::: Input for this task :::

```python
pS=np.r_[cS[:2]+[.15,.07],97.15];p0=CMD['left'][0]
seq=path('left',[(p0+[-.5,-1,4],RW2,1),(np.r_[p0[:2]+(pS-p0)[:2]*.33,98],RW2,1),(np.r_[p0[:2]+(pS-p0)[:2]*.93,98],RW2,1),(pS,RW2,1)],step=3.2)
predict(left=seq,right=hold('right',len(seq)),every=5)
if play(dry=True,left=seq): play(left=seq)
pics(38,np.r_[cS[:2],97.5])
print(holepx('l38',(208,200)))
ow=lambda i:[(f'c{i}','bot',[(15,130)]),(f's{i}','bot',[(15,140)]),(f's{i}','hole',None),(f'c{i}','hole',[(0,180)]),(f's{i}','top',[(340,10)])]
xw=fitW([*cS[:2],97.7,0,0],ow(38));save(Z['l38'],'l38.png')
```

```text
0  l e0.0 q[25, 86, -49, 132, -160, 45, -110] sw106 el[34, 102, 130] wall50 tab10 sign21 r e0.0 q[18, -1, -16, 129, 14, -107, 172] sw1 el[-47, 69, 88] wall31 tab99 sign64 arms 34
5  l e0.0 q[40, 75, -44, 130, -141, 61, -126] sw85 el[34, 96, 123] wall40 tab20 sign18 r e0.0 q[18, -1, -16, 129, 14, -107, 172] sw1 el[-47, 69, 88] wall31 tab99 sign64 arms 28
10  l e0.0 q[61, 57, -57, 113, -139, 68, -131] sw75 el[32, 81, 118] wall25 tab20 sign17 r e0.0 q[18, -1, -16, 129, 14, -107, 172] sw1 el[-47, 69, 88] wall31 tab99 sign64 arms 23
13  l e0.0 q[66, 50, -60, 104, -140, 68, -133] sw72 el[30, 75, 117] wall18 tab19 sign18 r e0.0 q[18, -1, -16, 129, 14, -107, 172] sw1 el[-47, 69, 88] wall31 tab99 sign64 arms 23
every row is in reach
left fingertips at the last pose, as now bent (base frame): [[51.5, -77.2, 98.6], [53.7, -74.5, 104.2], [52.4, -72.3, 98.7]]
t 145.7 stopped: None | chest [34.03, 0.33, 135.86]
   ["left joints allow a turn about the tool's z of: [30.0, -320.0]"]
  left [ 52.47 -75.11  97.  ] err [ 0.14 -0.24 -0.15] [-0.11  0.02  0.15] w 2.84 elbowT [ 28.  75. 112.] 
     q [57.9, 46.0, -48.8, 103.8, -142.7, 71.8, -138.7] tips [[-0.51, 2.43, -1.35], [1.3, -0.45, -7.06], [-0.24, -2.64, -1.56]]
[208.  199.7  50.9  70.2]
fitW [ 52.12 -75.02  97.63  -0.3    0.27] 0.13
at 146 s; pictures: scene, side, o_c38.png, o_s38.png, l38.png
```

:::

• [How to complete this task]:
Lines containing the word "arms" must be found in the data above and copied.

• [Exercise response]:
0  l e0.0 q[25, 86, -49, 132, -160, 45, -110] sw106 el[34, 102, 130] wall50 tab10 sign21 r e0.0 q[18, -1, -16, 129, 14, -107, 172] sw1 el[-47, 69, 88] wall31 tab99 sign64 arms 34
5  l e0.0 q[40, 75, -44, 130, -141, 61, -126] sw85 el[34, 96, 123] wall40 tab20 sign18 r e0.0 q[18, -1, -16, 129, 14, -107, 172] sw1 el[-47, 69, 88] wall31 tab99 sign64 arms 28
10  l e0.0 q[61, 57, -57, 113, -139, 68, -131] sw75 el[32, 81, 118] wall25 tab20 sign17 r e0.0 q[18, -1, -16, 129, 14, -107, 172] sw1 el[-47, 69, 88] wall31 tab99 sign64 arms 23
13  l e0.0 q[66, 50, -60, 104, -140, 68, -133] sw72 el[30, 75, 117] wall18 tab19 sign18 r e0.0 q[18, -1, -16, 129, 14, -107, 172] sw1 el[-47, 69, 88] wall31 tab99 sign64 arms 23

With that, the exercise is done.